A abolição da monarquia não era o objetivo para a maioria dos Membros do Parlamento, em vez disso, queriam mais uma remoção do que consideravam maus conselheiros, e um limite nos seus poderes, particularmente em termos de finanças e de elevação de impostos sem o consentimento do Parlamento, como o Ship Money, que levantava fundos para navios de guerra. Essas queixas e outras foram apresentadas pelo Parlamento na Petição de Direitos de 1628. O rei, de outro lado, não via a necessidade de um Parlamento e não o convocou entre 1629 e 1640, período hoje chamado de "Tirania dos 11 anos", que teve início após sua recusa da Petição de Direitos.

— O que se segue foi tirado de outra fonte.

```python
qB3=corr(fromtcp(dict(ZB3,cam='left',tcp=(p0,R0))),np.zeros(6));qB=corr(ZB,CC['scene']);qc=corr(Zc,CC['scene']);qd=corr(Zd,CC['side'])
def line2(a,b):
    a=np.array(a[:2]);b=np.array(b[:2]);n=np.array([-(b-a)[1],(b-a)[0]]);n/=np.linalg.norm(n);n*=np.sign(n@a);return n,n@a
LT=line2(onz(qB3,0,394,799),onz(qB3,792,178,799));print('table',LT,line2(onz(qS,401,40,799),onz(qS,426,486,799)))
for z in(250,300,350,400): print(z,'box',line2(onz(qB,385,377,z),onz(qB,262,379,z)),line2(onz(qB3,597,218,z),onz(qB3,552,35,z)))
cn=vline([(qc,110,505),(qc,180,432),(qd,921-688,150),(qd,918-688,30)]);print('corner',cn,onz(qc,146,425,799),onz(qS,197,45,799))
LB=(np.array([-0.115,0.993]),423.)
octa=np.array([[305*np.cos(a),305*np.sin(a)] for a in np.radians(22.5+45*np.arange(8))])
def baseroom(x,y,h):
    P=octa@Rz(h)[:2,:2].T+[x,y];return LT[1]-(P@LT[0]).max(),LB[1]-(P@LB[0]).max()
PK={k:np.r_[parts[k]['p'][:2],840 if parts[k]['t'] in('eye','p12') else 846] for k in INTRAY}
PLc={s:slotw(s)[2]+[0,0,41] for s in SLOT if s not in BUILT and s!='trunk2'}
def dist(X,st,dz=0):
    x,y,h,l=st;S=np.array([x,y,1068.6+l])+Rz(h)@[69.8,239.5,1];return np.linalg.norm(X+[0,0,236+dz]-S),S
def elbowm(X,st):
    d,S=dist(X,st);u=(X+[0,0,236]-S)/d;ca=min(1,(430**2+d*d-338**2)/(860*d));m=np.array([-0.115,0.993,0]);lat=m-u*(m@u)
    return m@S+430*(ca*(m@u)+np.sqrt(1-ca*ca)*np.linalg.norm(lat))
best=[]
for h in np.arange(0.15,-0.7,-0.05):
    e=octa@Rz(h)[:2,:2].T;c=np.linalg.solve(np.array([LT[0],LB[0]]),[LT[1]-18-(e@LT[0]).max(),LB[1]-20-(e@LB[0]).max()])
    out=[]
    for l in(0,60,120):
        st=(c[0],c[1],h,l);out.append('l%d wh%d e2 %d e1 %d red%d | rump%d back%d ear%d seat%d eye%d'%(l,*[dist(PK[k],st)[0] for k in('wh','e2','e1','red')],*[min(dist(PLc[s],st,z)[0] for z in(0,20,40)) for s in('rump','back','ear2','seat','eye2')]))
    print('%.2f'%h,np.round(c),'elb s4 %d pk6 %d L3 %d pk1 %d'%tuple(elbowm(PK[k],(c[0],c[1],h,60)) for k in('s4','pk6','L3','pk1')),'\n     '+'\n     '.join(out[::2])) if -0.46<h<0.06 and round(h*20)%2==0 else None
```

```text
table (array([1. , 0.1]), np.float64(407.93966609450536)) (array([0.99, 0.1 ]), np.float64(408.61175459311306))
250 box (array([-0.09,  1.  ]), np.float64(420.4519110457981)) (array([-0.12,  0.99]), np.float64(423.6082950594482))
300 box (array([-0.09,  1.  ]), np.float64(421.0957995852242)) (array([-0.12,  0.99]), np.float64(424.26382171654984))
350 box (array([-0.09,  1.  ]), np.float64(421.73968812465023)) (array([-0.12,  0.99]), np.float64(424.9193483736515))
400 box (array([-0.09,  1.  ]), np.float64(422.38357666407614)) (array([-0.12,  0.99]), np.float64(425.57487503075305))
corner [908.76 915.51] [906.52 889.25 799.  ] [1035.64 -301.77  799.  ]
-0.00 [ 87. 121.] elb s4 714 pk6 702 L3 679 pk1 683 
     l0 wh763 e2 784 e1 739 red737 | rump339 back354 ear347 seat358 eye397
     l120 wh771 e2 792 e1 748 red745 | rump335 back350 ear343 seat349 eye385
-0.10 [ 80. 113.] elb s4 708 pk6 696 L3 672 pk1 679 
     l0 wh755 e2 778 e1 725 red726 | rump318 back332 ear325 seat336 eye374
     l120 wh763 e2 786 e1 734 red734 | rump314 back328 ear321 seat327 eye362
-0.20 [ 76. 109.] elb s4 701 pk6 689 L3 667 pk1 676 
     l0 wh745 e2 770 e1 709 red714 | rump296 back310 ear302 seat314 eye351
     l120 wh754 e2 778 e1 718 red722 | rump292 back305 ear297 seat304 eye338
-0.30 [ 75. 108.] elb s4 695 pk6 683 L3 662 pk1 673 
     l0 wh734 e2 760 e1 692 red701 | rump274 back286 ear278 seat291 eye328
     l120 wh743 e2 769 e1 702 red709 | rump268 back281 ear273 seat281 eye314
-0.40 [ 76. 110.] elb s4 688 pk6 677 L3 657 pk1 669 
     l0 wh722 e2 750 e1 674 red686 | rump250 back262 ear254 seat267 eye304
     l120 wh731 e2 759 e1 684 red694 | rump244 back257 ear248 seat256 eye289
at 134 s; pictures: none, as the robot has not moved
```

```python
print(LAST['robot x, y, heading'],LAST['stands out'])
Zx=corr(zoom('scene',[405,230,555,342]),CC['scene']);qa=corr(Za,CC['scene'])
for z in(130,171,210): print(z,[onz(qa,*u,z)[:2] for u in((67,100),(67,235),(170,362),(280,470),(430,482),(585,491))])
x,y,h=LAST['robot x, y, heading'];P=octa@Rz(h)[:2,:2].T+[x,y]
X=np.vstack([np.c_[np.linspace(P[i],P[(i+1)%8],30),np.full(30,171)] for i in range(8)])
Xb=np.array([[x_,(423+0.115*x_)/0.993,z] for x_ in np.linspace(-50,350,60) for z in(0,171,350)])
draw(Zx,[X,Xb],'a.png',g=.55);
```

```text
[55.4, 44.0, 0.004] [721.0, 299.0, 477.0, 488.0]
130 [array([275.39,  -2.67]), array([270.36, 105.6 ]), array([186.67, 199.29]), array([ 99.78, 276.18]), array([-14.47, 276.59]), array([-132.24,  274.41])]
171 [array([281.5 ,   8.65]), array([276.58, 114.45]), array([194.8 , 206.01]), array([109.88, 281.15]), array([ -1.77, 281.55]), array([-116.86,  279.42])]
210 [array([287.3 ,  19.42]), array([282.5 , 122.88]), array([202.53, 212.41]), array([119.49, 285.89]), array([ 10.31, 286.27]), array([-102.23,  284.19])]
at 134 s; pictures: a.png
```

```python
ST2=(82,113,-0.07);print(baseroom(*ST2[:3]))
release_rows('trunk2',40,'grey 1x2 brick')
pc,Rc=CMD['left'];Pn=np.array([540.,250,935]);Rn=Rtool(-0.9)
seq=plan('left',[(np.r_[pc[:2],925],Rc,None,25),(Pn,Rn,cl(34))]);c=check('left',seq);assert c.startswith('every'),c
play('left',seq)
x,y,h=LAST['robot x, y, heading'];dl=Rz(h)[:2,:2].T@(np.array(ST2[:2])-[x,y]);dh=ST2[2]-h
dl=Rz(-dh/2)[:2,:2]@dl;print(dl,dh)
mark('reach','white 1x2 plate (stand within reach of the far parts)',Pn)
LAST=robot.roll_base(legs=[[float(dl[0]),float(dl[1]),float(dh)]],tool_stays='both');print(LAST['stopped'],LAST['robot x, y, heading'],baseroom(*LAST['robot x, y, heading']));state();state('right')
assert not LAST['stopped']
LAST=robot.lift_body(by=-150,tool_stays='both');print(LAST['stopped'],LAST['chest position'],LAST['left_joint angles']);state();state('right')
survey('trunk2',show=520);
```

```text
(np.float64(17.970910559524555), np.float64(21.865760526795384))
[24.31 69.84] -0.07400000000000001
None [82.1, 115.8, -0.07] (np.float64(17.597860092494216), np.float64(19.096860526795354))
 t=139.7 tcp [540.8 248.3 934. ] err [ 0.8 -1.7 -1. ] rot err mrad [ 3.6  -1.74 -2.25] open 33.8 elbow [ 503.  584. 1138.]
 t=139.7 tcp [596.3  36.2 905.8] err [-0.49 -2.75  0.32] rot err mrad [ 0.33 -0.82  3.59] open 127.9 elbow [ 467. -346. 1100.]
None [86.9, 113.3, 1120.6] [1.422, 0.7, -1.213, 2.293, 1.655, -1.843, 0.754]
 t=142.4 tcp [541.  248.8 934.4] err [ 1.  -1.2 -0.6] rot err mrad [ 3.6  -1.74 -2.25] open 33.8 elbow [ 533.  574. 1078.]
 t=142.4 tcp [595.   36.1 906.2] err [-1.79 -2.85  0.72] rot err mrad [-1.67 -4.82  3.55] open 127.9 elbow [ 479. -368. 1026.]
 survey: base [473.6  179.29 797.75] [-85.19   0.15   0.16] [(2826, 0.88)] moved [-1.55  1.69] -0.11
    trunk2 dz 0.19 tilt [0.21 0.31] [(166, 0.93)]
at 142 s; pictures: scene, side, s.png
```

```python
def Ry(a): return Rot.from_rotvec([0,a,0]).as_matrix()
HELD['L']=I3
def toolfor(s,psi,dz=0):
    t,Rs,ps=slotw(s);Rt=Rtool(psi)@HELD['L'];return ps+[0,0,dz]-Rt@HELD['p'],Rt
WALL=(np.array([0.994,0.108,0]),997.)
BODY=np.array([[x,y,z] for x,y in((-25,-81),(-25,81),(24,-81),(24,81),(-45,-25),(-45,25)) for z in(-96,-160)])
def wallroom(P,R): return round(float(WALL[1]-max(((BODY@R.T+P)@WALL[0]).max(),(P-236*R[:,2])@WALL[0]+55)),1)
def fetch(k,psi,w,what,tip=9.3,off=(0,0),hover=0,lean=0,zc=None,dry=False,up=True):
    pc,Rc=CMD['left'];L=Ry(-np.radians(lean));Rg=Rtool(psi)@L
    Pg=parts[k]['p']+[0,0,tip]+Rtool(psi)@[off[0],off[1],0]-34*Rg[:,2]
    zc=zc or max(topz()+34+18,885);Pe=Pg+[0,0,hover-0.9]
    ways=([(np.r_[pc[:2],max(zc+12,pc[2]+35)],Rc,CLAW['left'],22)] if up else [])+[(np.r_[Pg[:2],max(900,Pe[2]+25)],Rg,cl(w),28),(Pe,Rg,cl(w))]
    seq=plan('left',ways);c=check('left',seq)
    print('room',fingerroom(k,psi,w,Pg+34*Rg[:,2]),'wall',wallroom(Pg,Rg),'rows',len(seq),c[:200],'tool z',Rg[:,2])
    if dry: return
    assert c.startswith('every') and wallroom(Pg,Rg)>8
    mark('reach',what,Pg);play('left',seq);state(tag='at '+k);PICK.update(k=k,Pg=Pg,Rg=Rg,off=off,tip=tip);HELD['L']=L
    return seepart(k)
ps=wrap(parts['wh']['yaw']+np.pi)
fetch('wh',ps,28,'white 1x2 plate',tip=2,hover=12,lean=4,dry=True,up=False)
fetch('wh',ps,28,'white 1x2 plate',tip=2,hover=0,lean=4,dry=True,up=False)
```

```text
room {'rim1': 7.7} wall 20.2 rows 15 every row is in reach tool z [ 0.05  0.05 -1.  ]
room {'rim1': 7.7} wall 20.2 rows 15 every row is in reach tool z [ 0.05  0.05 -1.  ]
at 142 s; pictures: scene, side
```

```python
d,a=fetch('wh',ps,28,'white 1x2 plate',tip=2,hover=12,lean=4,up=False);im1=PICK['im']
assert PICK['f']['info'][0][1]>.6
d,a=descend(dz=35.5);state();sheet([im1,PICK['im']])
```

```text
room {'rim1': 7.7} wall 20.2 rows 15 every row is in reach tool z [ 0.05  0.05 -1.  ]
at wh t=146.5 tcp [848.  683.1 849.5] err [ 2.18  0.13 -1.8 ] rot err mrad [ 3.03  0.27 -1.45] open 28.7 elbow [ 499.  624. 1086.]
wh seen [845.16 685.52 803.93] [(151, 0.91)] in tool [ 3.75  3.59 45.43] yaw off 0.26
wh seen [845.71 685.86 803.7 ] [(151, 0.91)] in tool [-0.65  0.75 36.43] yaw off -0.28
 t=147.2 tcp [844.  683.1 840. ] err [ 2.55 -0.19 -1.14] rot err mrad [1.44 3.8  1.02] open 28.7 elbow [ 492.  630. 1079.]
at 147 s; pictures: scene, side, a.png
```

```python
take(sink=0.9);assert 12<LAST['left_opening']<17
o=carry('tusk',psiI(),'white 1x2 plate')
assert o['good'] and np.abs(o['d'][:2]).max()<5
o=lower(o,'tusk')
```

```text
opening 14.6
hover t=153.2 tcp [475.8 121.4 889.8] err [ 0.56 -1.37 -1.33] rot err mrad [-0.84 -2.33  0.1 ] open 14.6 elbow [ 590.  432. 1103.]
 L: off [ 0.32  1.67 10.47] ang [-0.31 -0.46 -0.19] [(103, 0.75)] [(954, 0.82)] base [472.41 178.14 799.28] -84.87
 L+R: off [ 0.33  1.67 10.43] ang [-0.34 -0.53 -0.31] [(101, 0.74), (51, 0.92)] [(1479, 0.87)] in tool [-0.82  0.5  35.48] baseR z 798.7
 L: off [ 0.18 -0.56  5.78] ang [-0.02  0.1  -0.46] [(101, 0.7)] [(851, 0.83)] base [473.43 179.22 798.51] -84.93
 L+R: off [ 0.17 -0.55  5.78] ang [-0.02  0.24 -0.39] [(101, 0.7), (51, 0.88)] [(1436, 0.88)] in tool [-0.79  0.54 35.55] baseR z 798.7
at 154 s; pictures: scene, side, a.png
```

Os eventos levaram a uma crise em 1639, quando um exército escocês invadiu o norte da Inglaterra, tendo início a Guerra dos Bispos (1639-40). Esses guerreiros ficaram conhecidos como Covenanters (aliancistas), pois haviam assinado uma aliança jurando defender a Igreja Presbiteriana da Escócia e sua liderança organizacional, a Kirk. O Rei Carlos havia feito vários movimentos impopulares para mudar as práticas religiosas na Escócia, incluindo a imposição de um novo Livro de Oração Comum, em 1637. A fim de levantar um exército capaz de defender o seu reinado, Carlos foi obrigado a chamar novamente o Parlamento. Os Membros do Parlamento aproveitaram essa oportunidade para levar adiante sua causa de impor limites aos poderes reais. Entretanto, Carlos dispensou o que ficou conhecido como Parlamento Curto após três semanas (abril a maio de 1640). Os escoceses, porém, não foram embora, e o rei ainda precisava de dinheiro. Consequentemente, outra vez o Parlamento foi chamado, em novembro de 1640, e dessa vez foi mais bem-sucedido, tanto que ficou conhecido como Parlamento Longo. Então, uma segunda crise sobreveio: uma grande rebelião na Irlanda contra o domínio inglês e protestante, e mais uma vez o rei precisava de fundos para outro exército.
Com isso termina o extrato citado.